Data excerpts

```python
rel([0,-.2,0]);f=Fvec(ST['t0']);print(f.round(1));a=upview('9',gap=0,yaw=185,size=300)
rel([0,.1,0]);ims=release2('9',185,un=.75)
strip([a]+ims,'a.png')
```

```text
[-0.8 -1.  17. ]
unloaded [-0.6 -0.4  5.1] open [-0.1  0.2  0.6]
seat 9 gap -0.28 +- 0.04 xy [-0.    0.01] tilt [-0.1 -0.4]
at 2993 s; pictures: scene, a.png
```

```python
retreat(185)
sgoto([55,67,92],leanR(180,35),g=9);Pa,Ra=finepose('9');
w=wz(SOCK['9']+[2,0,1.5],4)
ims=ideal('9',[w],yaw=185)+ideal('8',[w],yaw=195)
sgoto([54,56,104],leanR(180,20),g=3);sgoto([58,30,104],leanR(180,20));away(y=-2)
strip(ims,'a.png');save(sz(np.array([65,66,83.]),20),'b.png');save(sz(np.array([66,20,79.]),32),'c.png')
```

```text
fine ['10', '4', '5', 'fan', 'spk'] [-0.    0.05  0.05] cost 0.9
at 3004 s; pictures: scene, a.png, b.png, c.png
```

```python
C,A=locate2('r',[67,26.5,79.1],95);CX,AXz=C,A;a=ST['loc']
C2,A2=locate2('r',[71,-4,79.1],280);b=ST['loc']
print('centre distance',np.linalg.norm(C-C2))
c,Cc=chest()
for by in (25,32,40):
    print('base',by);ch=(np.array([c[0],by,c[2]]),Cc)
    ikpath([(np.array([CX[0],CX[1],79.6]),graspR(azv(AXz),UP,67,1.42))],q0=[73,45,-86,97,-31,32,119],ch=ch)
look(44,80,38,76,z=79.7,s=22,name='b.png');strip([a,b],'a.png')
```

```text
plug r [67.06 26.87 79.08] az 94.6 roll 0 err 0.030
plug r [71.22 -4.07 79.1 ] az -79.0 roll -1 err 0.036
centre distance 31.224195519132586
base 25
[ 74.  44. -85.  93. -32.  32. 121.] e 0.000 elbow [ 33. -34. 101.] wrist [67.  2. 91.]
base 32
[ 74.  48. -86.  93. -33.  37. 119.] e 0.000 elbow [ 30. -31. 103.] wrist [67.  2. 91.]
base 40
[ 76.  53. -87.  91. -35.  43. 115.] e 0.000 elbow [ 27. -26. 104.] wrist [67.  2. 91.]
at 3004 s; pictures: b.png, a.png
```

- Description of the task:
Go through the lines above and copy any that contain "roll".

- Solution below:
plug r [67.06 26.87 79.08] az 94.6 roll 0 err 0.030
plug r [71.22 -4.07 79.1 ] az -79.0 roll -1 err 0.036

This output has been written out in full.